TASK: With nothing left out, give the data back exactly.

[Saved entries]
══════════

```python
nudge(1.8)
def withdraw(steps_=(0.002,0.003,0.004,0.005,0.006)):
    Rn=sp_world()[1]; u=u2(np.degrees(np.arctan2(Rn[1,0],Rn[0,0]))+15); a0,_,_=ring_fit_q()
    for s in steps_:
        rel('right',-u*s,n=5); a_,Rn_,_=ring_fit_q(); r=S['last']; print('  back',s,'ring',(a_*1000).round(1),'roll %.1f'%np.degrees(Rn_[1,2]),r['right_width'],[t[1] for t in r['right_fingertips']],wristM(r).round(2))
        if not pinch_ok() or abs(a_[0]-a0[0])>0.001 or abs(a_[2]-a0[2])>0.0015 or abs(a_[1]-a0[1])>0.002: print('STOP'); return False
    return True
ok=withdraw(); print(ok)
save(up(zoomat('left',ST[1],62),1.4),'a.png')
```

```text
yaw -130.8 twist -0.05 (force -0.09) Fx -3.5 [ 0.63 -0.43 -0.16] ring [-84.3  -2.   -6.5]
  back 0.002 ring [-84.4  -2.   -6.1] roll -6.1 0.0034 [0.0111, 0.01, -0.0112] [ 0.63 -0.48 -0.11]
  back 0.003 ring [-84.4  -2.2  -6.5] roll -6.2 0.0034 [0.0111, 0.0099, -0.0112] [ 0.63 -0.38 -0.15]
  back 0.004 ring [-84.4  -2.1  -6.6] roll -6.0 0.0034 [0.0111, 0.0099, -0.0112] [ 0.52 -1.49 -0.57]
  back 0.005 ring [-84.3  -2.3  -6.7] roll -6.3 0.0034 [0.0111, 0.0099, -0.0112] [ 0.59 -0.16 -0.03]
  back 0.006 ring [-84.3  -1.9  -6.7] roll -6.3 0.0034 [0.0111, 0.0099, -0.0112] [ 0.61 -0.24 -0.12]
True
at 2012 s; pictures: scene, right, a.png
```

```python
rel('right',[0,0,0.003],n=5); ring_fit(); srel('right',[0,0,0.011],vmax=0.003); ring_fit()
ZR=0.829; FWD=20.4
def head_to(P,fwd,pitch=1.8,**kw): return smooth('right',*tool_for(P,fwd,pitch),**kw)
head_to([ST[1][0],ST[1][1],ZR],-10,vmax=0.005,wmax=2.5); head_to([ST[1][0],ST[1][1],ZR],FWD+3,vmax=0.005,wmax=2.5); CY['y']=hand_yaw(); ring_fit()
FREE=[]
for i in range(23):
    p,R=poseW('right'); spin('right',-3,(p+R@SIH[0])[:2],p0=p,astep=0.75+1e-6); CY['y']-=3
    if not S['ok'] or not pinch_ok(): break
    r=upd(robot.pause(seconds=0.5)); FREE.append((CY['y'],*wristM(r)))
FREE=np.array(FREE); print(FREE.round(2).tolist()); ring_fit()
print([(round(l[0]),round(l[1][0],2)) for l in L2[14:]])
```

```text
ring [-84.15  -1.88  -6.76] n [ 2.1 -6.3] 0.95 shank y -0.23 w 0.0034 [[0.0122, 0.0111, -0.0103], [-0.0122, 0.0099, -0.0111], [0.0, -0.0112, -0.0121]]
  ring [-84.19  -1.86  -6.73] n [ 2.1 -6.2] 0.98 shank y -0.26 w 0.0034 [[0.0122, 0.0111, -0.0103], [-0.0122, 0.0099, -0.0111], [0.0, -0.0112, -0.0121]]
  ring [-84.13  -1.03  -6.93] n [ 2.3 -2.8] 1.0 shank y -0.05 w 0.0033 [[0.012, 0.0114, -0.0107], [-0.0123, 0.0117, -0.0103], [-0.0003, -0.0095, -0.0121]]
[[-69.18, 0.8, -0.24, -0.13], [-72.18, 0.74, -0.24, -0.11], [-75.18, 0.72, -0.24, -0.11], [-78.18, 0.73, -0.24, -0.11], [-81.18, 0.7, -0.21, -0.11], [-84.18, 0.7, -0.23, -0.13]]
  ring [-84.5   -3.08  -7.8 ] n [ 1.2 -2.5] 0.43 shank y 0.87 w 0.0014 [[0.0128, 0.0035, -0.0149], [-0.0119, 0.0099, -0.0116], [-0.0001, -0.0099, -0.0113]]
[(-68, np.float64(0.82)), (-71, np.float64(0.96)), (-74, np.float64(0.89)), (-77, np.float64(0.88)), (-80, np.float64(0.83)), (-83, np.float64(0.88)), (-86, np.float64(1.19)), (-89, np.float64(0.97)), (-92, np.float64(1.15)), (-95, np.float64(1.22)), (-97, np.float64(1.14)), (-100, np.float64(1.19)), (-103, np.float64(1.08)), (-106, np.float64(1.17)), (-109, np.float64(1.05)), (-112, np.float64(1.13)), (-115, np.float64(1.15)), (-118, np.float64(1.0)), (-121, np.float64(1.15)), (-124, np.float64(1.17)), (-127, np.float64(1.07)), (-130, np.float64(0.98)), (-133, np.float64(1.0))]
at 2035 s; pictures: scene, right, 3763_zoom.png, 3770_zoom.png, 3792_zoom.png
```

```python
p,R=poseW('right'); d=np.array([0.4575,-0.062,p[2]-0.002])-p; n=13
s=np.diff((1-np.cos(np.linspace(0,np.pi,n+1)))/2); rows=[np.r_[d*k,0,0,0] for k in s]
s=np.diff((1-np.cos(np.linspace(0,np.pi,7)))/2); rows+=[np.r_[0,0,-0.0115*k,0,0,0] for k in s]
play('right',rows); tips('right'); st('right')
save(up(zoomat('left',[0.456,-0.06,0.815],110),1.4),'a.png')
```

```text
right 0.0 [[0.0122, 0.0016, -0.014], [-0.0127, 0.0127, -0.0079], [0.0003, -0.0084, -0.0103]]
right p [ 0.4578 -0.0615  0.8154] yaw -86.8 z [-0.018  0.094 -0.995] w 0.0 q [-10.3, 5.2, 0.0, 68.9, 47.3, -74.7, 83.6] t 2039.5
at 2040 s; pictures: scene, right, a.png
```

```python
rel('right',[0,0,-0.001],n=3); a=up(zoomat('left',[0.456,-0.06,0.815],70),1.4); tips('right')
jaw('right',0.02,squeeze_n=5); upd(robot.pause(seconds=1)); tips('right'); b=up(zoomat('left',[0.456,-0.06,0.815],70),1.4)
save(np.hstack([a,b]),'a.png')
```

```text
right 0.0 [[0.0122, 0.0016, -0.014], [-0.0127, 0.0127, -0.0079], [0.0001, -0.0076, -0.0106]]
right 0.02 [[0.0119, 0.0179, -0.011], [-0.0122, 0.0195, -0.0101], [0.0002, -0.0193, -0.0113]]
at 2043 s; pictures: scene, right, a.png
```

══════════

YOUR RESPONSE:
```python
nudge(1.8)
def withdraw(steps_=(0.002,0.003,0.004,0.005,0.006)):
    Rn=sp_world()[1]; u=u2(np.degrees(np.arctan2(Rn[1,0],Rn[0,0]))+15); a0,_,_=ring_fit_q()
    for s in steps_:
        rel('right',-u*s,n=5); a_,Rn_,_=ring_fit_q(); r=S['last']; print('  back',s,'ring',(a_*1000).round(1),'roll %.1f'%np.degrees(Rn_[1,2]),r['right_width'],[t[1] for t in r['right_fingertips']],wristM(r).round(2))
        if not pinch_ok() or abs(a_[0]-a0[0])>0.001 or abs(a_[2]-a0[2])>0.0015 or abs(a_[1]-a0[1])>0.002: print('STOP'); return False
    return True
ok=withdraw(); print(ok)
save(up(zoomat('left',ST[1],62),1.4),'a.png')
```

```text
yaw -130.8 twist -0.05 (force -0.09) Fx -3.5 [ 0.63 -0.43 -0.16] ring [-84.3  -2.   -6.5]
  back 0.002 ring [-84.4  -2.   -6.1] roll -6.1 0.0034 [0.0111, 0.01, -0.0112] [ 0.63 -0.48 -0.11]
  back 0.003 ring [-84.4  -2.2  -6.5] roll -6.2 0.0034 [0.0111, 0.0099, -0.0112] [ 0.63 -0.38 -0.15]
  back 0.004 ring [-84.4  -2.1  -6.6] roll -6.0 0.0034 [0.0111, 0.0099, -0.0112] [ 0.52 -1.49 -0.57]
  back 0.005 ring [-84.3  -2.3  -6.7] roll -6.3 0.0034 [0.0111, 0.0099, -0.0112] [ 0.59 -0.16 -0.03]
  back 0.006 ring [-84.3  -1.9  -6.7] roll -6.3 0.0034 [0.0111, 0.0099, -0.0112] [ 0.61 -0.24 -0.12]
True
at 2012 s; pictures: scene, right, a.png
```

```python
rel('right',[0,0,0.003],n=5); ring_fit(); srel('right',[0,0,0.011],vmax=0.003); ring_fit()
ZR=0.829; FWD=20.4
def head_to(P,fwd,pitch=1.8,**kw): return smooth('right',*tool_for(P,fwd,pitch),**kw)
head_to([ST[1][0],ST[1][1],ZR],-10,vmax=0.005,wmax=2.5); head_to([ST[1][0],ST[1][1],ZR],FWD+3,vmax=0.005,wmax=2.5); CY['y']=hand_yaw(); ring_fit()
FREE=[]
for i in range(23):
    p,R=poseW('right'); spin('right',-3,(p+R@SIH[0])[:2],p0=p,astep=0.75+1e-6); CY['y']-=3
    if not S['ok'] or not pinch_ok(): break
    r=upd(robot.pause(seconds=0.5)); FREE.append((CY['y'],*wristM(r)))
FREE=np.array(FREE); print(FREE.round(2).tolist()); ring_fit()
print([(round(l[0]),round(l[1][0],2)) for l in L2[14:]])
```

```text
ring [-84.15  -1.88  -6.76] n [ 2.1 -6.3] 0.95 shank y -0.23 w 0.0034 [[0.0122, 0.0111, -0.0103], [-0.0122, 0.0099, -0.0111], [0.0, -0.0112, -0.0121]]
  ring [-84.19  -1.86  -6.73] n [ 2.1 -6.2] 0.98 shank y -0.26 w 0.0034 [[0.0122, 0.0111, -0.0103], [-0.0122, 0.0099, -0.0111], [0.0, -0.0112, -0.0121]]
  ring [-84.13  -1.03  -6.93] n [ 2.3 -2.8] 1.0 shank y -0.05 w 0.0033 [[0.012, 0.0114, -0.0107], [-0.0123, 0.0117, -0.0103], [-0.0003, -0.0095, -0.0121]]
[[-69.18, 0.8, -0.24, -0.13], [-72.18, 0.74, -0.24, -0.11], [-75.18, 0.72, -0.24, -0.11], [-78.18, 0.73, -0.24, -0.11], [-81.18, 0.7, -0.21, -0.11], [-84.18, 0.7, -0.23, -0.13]]
  ring [-84.5   -3.08  -7.8 ] n [ 1.2 -2.5] 0.43 shank y 0.87 w 0.0014 [[0.0128, 0.0035, -0.0149], [-0.0119, 0.0099, -0.0116], [-0.0001, -0.0099, -0.0113]]
[(-68, np.float64(0.82)), (-71, np.float64(0.96)), (-74, np.float64(0.89)), (-77, np.float64(0.88)), (-80, np.float64(0.83)), (-83, np.float64(0.88)), (-86, np.float64(1.19)), (-89, np.float64(0.97)), (-92, np.float64(1.15)), (-95, np.float64(1.22)), (-97, np.float64(1.14)), (-100, np.float64(1.19)), (-103, np.float64(1.08)), (-106, np.float64(1.17)), (-109, np.float64(1.05)), (-112, np.float64(1.13)), (-115, np.float64(1.15)), (-118, np.float64(1.0)), (-121, np.float64(1.15)), (-124, np.float64(1.17)), (-127, np.float64(1.07)), (-130, np.float64(0.98)), (-133, np.float64(1.0))]
at 2035 s; pictures: scene, right, 3763_zoom.png, 3770_zoom.png, 3792_zoom.png
```

```python
p,R=poseW('right'); d=np.array([0.4575,-0.062,p[2]-0.002])-p; n=13
s=np.diff((1-np.cos(np.linspace(0,np.pi,n+1)))/2); rows=[np.r_[d*k,0,0,0] for k in s]
s=np.diff((1-np.cos(np.linspace(0,np.pi,7)))/2); rows+=[np.r_[0,0,-0.0115*k,0,0,0] for k in s]
play('right',rows); tips('right'); st('right')
save(up(zoomat('left',[0.456,-0.06,0.815],110),1.4),'a.png')
```

```text
right 0.0 [[0.0122, 0.0016, -0.014], [-0.0127, 0.0127, -0.0079], [0.0003, -0.0084, -0.0103]]
right p [ 0.4578 -0.0615  0.8154] yaw -86.8 z [-0.018  0.094 -0.995] w 0.0 q [-10.3, 5.2, 0.0, 68.9, 47.3, -74.7, 83.6] t 2039.5
at 2040 s; pictures: scene, right, a.png
```

```python
rel('right',[0,0,-0.001],n=3); a=up(zoomat('left',[0.456,-0.06,0.815],70),1.4); tips('right')
jaw('right',0.02,squeeze_n=5); upd(robot.pause(seconds=1)); tips('right'); b=up(zoomat('left',[0.456,-0.06,0.815],70),1.4)
save(np.hstack([a,b]),'a.png')
```

```text
right 0.0 [[0.0122, 0.0016, -0.014], [-0.0127, 0.0127, -0.0079], [0.0001, -0.0076, -0.0106]]
right 0.02 [[0.0119, 0.0179, -0.011], [-0.0122, 0.0195, -0.0101], [0.0002, -0.0193, -0.0113]]
at 2043 s; pictures: scene, right, a.png
```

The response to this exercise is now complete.